Royaume-Uni: l'inflation grimpe à 3,3% en mars, dopée par les prix des carburants
information fournie par Boursorama avec AFP 22/04/2026 à 09:39

( AFP / SAMEER AL-DOUMY )

Le taux d'inflation au Royaume-Uni a grimpé à 3,3% sur un an en mars, contre 3% en février, a annoncé mercredi l'Office national des statistiques (ONS), dopé par l'envolée des prix des hydrocarbures avec la guerre au Moyen-Orient.

L'accélération de l'inflation, en ligne avec les attentes des économistes, s'explique "largement par la hausse des prix des carburants, qui ont connu leur plus forte progression en près de trois ans", a résumé Grant Fitzner, économiste en chef de l'ONS.

Le pays n'est pas le seul à voir l'inflation accélérer dans la foulée de la guerre au Moyen-Orient, déclenchée le 28 février par des frappes américaines et israéliennes contre l'Iran, qui a entraîné une flambée des prix du pétrole et du gaz.

Les Etats-Unis ont vu l'indice des prix à la consommation (CPI) bondir de 3,3% en mars (contre 2,4% en février). En zone euro, il a augmenté de 2,6% (contre 1,9% le mois précédent).

Au Royaume-Uni, où l'économie avait pourtant semblé amorcer un redressement en début d'année, la hausse des prix met une pression supplémentaire sur le gouvernement travailliste de Keir Starmer, déjà en difficulté après un énième rebondissement de l'affaire Mandelson (une déclinaison britannique de l'affaire Epstein).

"Ce n'est pas notre guerre, mais elle fait grimper les factures des familles et des entreprises. C'est pourquoi ma priorité numéro un est de maintenir les coûts au plus bas", a réagi la ministre des Finances Rachel Reeves dans un communiqué.

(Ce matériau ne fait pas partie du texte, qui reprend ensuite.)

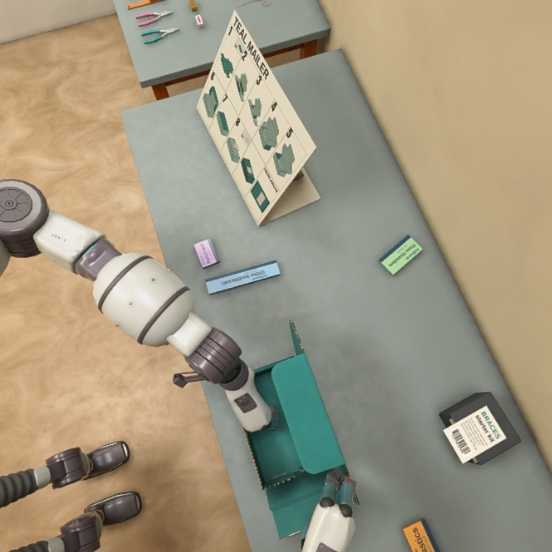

Le gouvernement britannique a notamment annoncé mardi une réforme pour éviter que la hausse des prix du gaz n'influe de manière démesurée sur ceux de l'électricité, en favorisant les énergies renouvelables.

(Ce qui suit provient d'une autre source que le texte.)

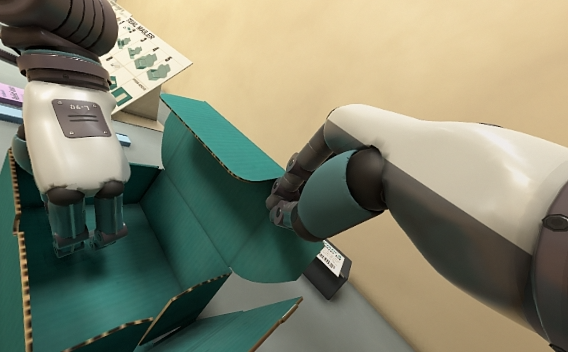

Le Royaume-Uni, dont les finances publiques sont extrêmement serrées, reste pourtant l'un des rares pays occidentaux à n'avoir pas encore annoncé de nouvelles mesures de soutien direct aux ménages face à la hausse des prix à la pompe depuis le début du conflit.

Un gel d'une taxe sur les carburants, déjà en place depuis plusieurs années et régulièrement reconduit, doit en principe être supprimé progressivement à partir de septembre.

"Je rejette les appels à une réponse irréfléchie à cette crise, une réaction qui mettrait en danger les finances des ménages en provoquant une inflation plus élevée et une hausse des taux d'intérêt", avait argumenté Rachel Reeves mardi dans un discours au Parlement.